Proprio a Taranto, che ospita il più grande polo siderurgico del nostro Paese e detiene il triste primato della città industriale italiana con l'aria più inquinata, nella mattina di ieri, 17 gennaio, Legambiente ha presentato Mal'Aria industriale - Il libro bianco sull’inquinamento atmosferico dalle attività produttive in Italia e dato il via alla sua storica iniziativa. Lenzuola bianche con la scritta "No allo smog'” sono state esposte ai balconi per essere consegnate tra un mese al Ministro dell'Ambiente e della Tutela del Territorio e del Mare Stefania Prestigiacomo affinchè possa valutare di persona la qualità dell'aria che respirano ogni giorno i tarantini.

“All'industria italiana - ha dichiarato Vittorio Cogliati Dezza, Presidente Nazionale Legambiente - chiediamo il coraggio e la lungimiranza necessari a fronteggiare la crisi economica e finanziaria mondiale, investendo in prodotti innovativi, attraverso l’ammodernamento e la messa in sicurezza degli impianti e la riconversione dei cicli produttivi più obsoleti, come previsto dalla normativa europea, garantendo la qualità del territorio e la vivibilità dell'ambiente circostante, elemento che può contraddistinguere il nostro Paese sui mercati internazionali”.
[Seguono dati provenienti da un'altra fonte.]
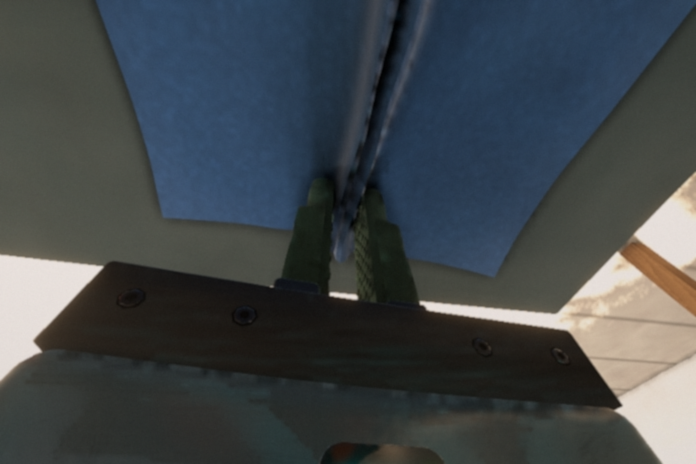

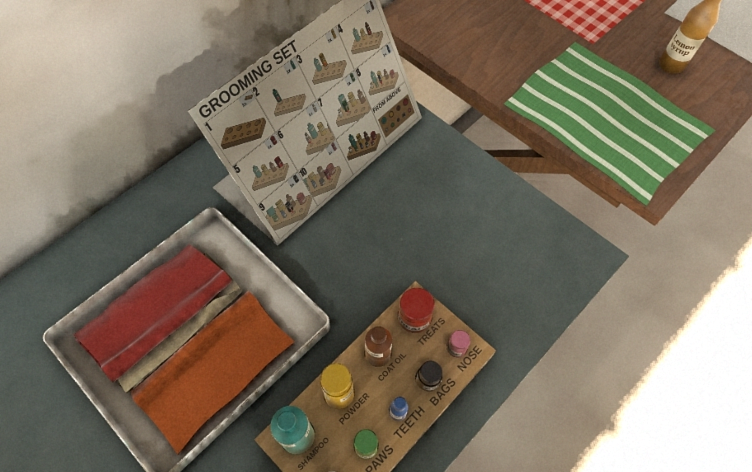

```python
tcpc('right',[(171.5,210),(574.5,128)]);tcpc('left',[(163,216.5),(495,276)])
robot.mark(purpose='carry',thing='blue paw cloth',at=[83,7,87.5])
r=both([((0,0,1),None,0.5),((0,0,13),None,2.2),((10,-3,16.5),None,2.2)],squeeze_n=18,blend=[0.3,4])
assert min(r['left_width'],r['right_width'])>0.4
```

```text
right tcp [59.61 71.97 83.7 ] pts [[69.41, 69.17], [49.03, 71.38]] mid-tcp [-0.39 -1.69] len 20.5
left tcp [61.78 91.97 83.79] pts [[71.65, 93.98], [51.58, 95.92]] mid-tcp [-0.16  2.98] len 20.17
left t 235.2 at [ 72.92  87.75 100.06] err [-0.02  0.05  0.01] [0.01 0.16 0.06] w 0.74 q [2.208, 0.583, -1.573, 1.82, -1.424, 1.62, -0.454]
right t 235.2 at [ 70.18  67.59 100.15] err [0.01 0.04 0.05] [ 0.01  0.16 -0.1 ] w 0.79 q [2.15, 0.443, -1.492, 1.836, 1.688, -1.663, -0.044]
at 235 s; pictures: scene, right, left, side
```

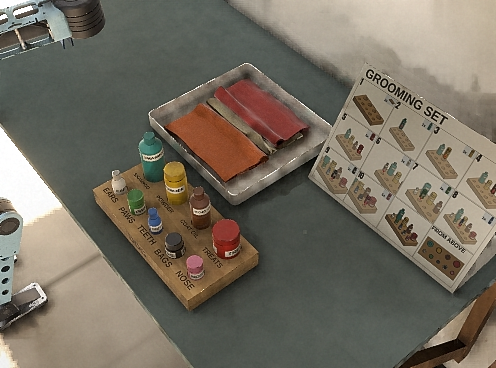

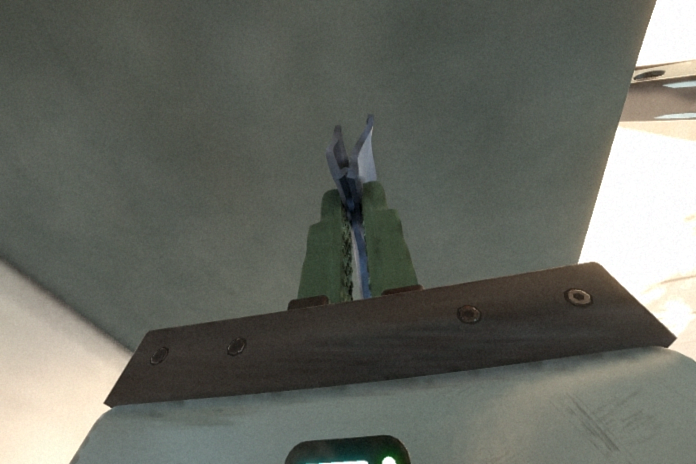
L'ILVA, con i suoi primati nazionali sulle emissioni inquinanti in atmosfera, è finita sul tavolo degli imputati soprattutto per i due record relativi alle emissioni di diossine, furani e idrocarburi policiclici aromatici.
Nel 2007 l'ILVA ha fatto richiesta dell’Autorizzazione Integrata Ambientale - AIA, che dovrà essere rilasciata entro il 31 marzo 2009, provvedimento questo che autorizza l’esercizio di impianti industriali a determinate condizioni garantendo la conformità ai requisiti del decreto legislativo n. 59 del 18 febbraio 2005, di recepimento della direttiva comunitaria 96/61/CE, relativa alla prevenzione integrate dell’inquinamento IPPC - Integrated Pollution Prevention and Control.

“Ci auguriamo - ha aggiunto Stefano Ciafani, responsabile scientifico di Legambiente - che il governo, a cominciare dal ministro dell'Ambiente, presti tutta l’attenzione che merita una brutta storia di inquinamento come quella di Taranto, per indirizzare gli investimenti dell’ILVA, in tempi certi e brevi, verso quelle tecnologie che adeguerebbero lo stabilimento ai migliori standard europei”.

Secondo l'Inventario nazionale delle emissioni in atmosfera dell' ISPRA - Istituto Superiore per la Protezione e la Ricerca Ambientale, nel 2006 in Italia l'industria ha emesso il 95% del totale dell'arsenico scaricato in atmosfera da tutte le fonti, il 90% del cromo, l'87% dei Pcb, l'83% del piombo, il 75% del mercurio, il 72% di diossine e furani, il 61% di cadmio.

Sono stati emesse in atmosfera 388 mila tonnellate circa di ossidi di zolfo (SOx), il 78% delle quali deriva da fonti industriali, soprattutto dalla produzione di energia, mentre il 15% è stato emesso dai trasporti non stradali, prevalentemente marittimi.

Poco più di 173 mila tonnellate di polveri sottili (PM10), emesse per il 28% del totale dalle attività industriali e per il 27% dai trasporti stradali; oltre 1 milione di tonnellate di ossidi di azoto (NOx), il 44% dei quali derivanti dal traffico stradale, mentre il 25% è dovuto all'industria.